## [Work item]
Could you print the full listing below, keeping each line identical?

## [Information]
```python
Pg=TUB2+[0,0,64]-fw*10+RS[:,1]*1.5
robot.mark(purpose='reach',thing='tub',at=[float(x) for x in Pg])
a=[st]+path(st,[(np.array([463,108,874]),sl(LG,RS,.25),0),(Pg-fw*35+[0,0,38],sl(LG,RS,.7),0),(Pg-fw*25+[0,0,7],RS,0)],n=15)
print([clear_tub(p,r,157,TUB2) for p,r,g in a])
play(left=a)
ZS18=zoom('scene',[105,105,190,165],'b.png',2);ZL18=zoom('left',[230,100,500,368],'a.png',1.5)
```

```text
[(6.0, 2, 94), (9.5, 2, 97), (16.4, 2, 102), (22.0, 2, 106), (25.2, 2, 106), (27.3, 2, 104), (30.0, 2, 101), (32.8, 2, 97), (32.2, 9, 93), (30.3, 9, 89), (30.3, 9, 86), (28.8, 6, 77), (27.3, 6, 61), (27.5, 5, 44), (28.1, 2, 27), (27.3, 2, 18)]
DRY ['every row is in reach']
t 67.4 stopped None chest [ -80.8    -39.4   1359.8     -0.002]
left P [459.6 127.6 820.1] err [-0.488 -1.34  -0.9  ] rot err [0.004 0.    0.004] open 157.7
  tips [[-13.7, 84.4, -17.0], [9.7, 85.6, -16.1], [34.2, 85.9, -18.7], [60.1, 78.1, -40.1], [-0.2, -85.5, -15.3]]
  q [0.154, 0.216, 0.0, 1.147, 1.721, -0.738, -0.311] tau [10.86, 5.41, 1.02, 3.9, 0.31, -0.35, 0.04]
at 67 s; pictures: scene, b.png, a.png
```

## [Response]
```python
Pg=TUB2+[0,0,64]-fw*10+RS[:,1]*1.5
robot.mark(purpose='reach',thing='tub',at=[float(x) for x in Pg])
a=[st]+path(st,[(np.array([463,108,874]),sl(LG,RS,.25),0),(Pg-fw*35+[0,0,38],sl(LG,RS,.7),0),(Pg-fw*25+[0,0,7],RS,0)],n=15)
print([clear_tub(p,r,157,TUB2) for p,r,g in a])
play(left=a)
ZS18=zoom('scene',[105,105,190,165],'b.png',2);ZL18=zoom('left',[230,100,500,368],'a.png',1.5)
```

```text
[(6.0, 2, 94), (9.5, 2, 97), (16.4, 2, 102), (22.0, 2, 106), (25.2, 2, 106), (27.3, 2, 104), (30.0, 2, 101), (32.8, 2, 97), (32.2, 9, 93), (30.3, 9, 89), (30.3, 9, 86), (28.8, 6, 77), (27.3, 6, 61), (27.5, 5, 44), (28.1, 2, 27), (27.3, 2, 18)]
DRY ['every row is in reach']
t 67.4 stopped None chest [ -80.8    -39.4   1359.8     -0.002]
left P [459.6 127.6 820.1] err [-0.488 -1.34  -0.9  ] rot err [0.004 0.    0.004] open 157.7
  tips [[-13.7, 84.4, -17.0], [9.7, 85.6, -16.1], [34.2, 85.9, -18.7], [60.1, 78.1, -40.1], [-0.2, -85.5, -15.3]]
  q [0.154, 0.216, 0.0, 1.147, 1.721, -0.738, -0.311] tau [10.86, 5.41, 1.02, 3.9, 0.31, -0.35, 0.04]
at 67 s; pictures: scene, b.png, a.png
```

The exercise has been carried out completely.